Unread postby Divalent » Fri Jun 04, 2010 12:49 am

This report is disturbing, because it appears to have been pursuasive. Most shocking thing to me is the paper "A Cost Benefit Analysis of a Pole Vaulting Helmet Requirement: Why the NFHS and Other Rulemaking Bodies Should Not Adopt Such a Rule": IMO it is shoddy scholarship and complete BS. Although the authors repeatedly claim (over and over and over again; its even in the friggin title of the paper!) they are doing a cost benefit analysis, they in fact DO NO SUCH THING! The only cost they measure is the cost of helmets (overstated, I might add, by about 66%). They measure/estimate no benefit. Yet they write as if they have proven the case. [Indeed, they claim "We can determine the "cost" of grave bodily injury or death of an individual" and that they can "we also can forecast the probability of these types of head injuries", but then fail to do exactly that! They just move on to the other side of the ledger!]

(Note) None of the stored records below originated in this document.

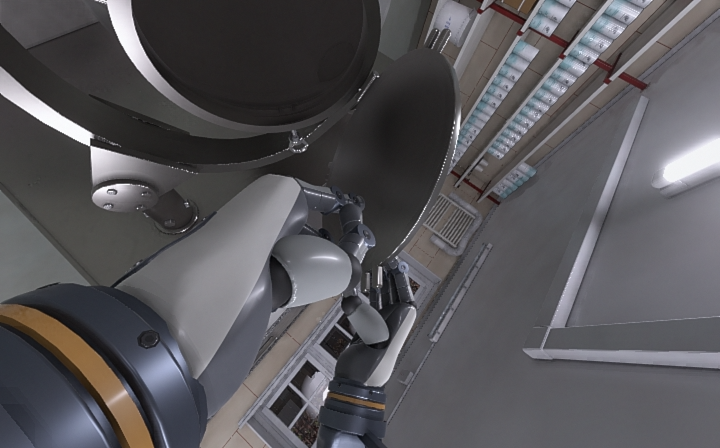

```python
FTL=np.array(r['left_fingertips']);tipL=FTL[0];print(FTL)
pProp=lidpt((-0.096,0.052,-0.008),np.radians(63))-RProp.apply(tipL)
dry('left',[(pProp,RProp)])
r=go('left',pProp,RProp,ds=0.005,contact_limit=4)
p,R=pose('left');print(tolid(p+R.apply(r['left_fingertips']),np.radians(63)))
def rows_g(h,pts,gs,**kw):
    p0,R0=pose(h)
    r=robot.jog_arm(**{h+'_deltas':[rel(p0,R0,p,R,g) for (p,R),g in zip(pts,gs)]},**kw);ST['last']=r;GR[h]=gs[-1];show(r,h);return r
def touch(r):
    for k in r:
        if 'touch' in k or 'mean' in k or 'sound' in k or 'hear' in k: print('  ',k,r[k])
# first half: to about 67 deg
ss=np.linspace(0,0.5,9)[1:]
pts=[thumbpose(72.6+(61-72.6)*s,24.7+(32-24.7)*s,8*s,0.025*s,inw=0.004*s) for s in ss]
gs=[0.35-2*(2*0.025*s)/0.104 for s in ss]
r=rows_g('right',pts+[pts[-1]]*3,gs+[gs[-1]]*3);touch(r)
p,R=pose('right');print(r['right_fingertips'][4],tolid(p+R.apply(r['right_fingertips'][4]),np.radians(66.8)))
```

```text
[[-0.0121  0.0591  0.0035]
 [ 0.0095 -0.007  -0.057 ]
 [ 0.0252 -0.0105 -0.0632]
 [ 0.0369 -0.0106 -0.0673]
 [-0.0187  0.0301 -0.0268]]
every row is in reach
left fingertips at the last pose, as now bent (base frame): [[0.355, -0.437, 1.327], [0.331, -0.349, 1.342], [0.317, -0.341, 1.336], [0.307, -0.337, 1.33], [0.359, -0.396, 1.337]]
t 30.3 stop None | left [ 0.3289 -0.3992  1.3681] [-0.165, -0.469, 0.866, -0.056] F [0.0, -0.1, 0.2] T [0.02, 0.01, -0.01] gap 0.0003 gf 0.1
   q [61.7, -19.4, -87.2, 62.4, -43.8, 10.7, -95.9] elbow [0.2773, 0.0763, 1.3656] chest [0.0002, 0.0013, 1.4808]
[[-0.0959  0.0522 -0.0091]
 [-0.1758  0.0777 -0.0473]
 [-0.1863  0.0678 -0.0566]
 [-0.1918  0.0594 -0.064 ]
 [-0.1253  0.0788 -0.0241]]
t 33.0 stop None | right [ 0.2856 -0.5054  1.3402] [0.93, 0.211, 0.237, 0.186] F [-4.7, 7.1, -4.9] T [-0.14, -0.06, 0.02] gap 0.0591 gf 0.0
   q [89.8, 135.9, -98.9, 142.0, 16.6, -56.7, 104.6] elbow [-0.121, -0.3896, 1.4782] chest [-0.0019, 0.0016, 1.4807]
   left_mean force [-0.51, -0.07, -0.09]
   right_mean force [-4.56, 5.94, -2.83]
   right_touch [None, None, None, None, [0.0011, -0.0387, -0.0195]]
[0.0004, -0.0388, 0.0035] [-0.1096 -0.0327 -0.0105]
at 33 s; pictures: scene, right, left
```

They make absolutely no analysis of the cost of hyperflexion injuries, the big cost they use to argue that helmets would be a "bad idea". I suspect the reason they didn't do this is because (AFAIK) there is not one reported instance of a hyperflexion injury on a pole vaulter that has been exacerbated by a helmet (certainly they cited none in this paper). Instead, the author merely wave their hands and come up with a "cost" (they declare it a "serious cost") that nullifies the cost of not wearing a helmet (which they similarly fail to estimate). This is shoddy scholarship and intellectually dishonest: shoddy scholarshop because they could have researched injuries of this type and produced at least some estimate of the prevalence and cost of such injuries; and dishonest because the title of the paper and the central thesis seems to promise you that they did a real cost-benefit analysis.

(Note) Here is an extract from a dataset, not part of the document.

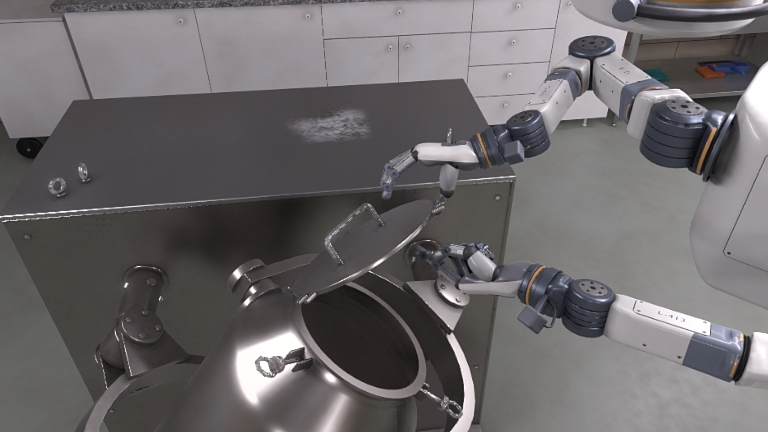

Quoting from their paper: "In addition to the likelihood of immediate injury, this hyperflexion caused by a helmet is also likely to cause significant long-term or chronic neck injuries. If one were to extrapolate, and try to calculate the number of repeated occurrences of these types of landings over several years of vaulting, it is clear a significant number of these hyperflexion landings will occur over the course of several years". They present no data at all about the likelihood of immediate data, yet that doesn't stop them from going beyond even that!

"... this hyperflexion caused by a helmet ..." is merely a speculative injury: they cite no instances of an injury caused (or exacerbated) by a helmet (let alone any "cost" of such an injury).

"...is also likely to cause significant long-term or chronic neck injuries..." This statement is outragous. Having not documented a single case of any injury caused by a helmet, they just assume they will occur, and so that balances out their cost benefit analysis.

"If one were to extrapolate, ...". You can only "extrapolate" when you have actual data to guide you, but the problem is THEY HAVE NO DATA TO EXTRAPOLATE FROM!

With no basis whatever, they have led themselves to the point where they confidently assert that "a significant number of these hyperflexion landings WILL occur over the course of several years". And most outragously their bottom line conclusion is "Our opinion is that ... the costs of prevention by mandating helmets far outweighs the costs of harm, and therefore a mandatory helmet rule would be a terrible (if not disastrous) idea ..." This is outragous. It is completely unsupported by what they present in their paper. Completely unsupported. (Who reviews the papers for this Journal?)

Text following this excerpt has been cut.